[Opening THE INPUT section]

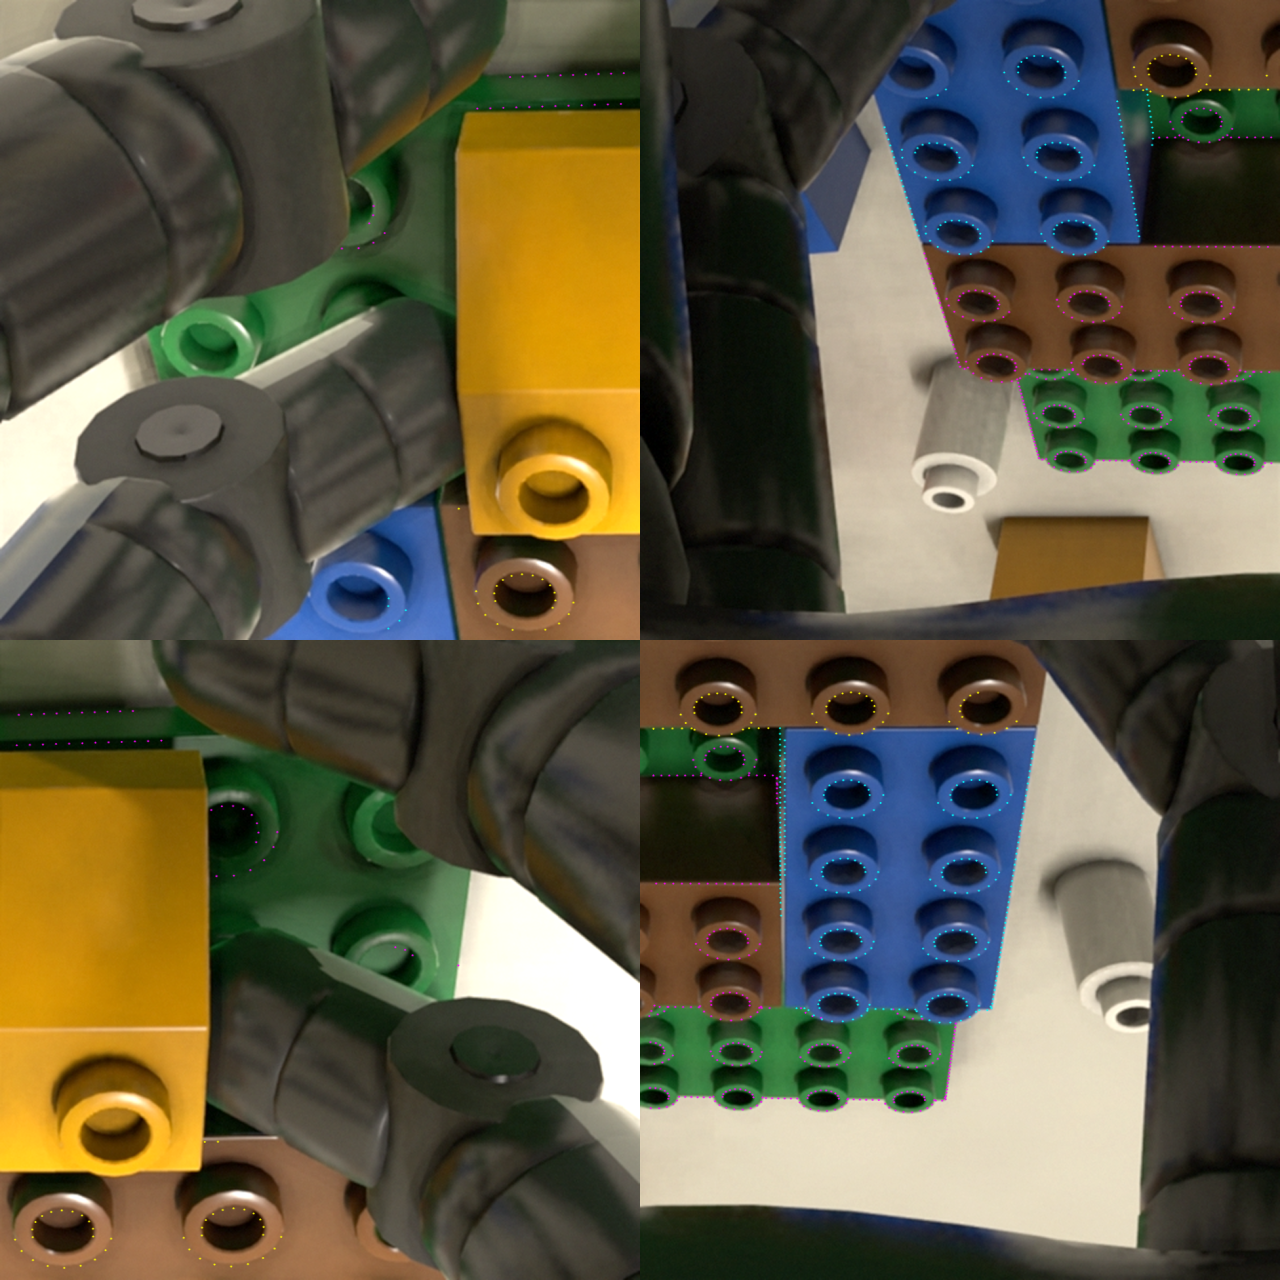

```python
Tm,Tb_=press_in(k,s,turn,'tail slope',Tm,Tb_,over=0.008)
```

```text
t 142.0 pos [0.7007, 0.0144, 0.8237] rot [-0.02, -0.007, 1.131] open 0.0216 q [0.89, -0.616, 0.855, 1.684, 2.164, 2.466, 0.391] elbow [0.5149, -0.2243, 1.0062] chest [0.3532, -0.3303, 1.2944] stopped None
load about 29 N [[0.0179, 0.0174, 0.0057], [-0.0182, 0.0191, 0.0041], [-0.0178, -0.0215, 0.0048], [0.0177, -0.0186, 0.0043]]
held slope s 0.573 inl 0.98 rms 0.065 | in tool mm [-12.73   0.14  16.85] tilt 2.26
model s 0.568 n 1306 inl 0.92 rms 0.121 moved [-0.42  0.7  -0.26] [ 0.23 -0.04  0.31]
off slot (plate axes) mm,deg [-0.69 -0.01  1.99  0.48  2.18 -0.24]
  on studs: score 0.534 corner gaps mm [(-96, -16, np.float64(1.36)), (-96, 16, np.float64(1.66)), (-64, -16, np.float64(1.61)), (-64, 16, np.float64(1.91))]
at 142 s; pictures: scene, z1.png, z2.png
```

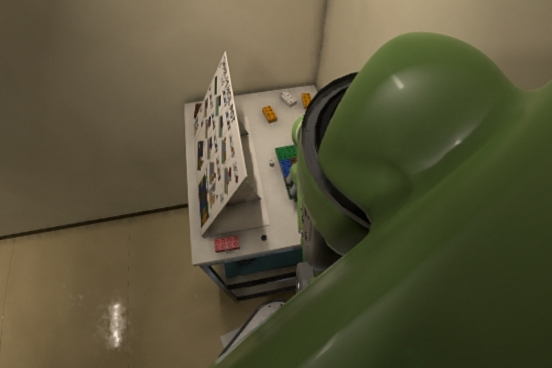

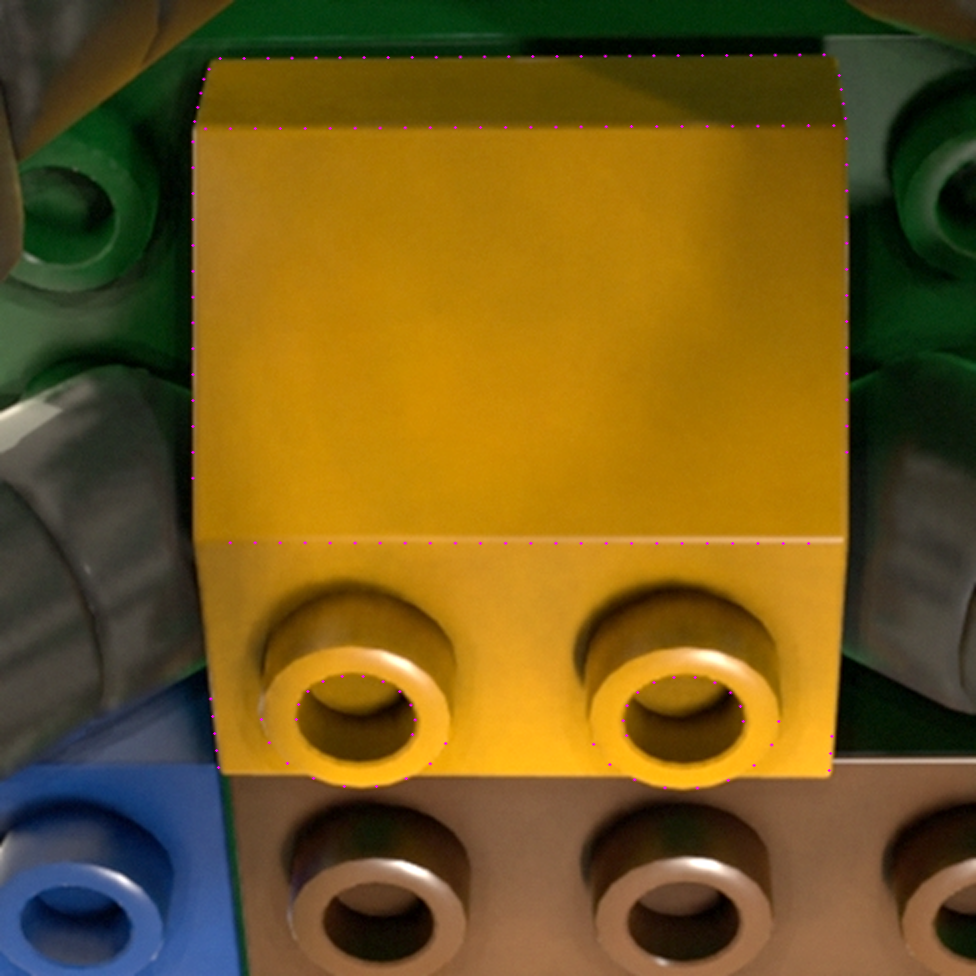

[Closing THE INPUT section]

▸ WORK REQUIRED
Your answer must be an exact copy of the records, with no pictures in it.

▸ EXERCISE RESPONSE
```python
Tm,Tb_=press_in(k,s,turn,'tail slope',Tm,Tb_,over=0.008)
```

```text
t 142.0 pos [0.7007, 0.0144, 0.8237] rot [-0.02, -0.007, 1.131] open 0.0216 q [0.89, -0.616, 0.855, 1.684, 2.164, 2.466, 0.391] elbow [0.5149, -0.2243, 1.0062] chest [0.3532, -0.3303, 1.2944] stopped None
load about 29 N [[0.0179, 0.0174, 0.0057], [-0.0182, 0.0191, 0.0041], [-0.0178, -0.0215, 0.0048], [0.0177, -0.0186, 0.0043]]
held slope s 0.573 inl 0.98 rms 0.065 | in tool mm [-12.73   0.14  16.85] tilt 2.26
model s 0.568 n 1306 inl 0.92 rms 0.121 moved [-0.42  0.7  -0.26] [ 0.23 -0.04  0.31]
off slot (plate axes) mm,deg [-0.69 -0.01  1.99  0.48  2.18 -0.24]
  on studs: score 0.534 corner gaps mm [(-96, -16, np.float64(1.36)), (-96, 16, np.float64(1.66)), (-64, -16, np.float64(1.61)), (-64, 16, np.float64(1.91))]
at 142 s; pictures: scene, z1.png, z2.png
```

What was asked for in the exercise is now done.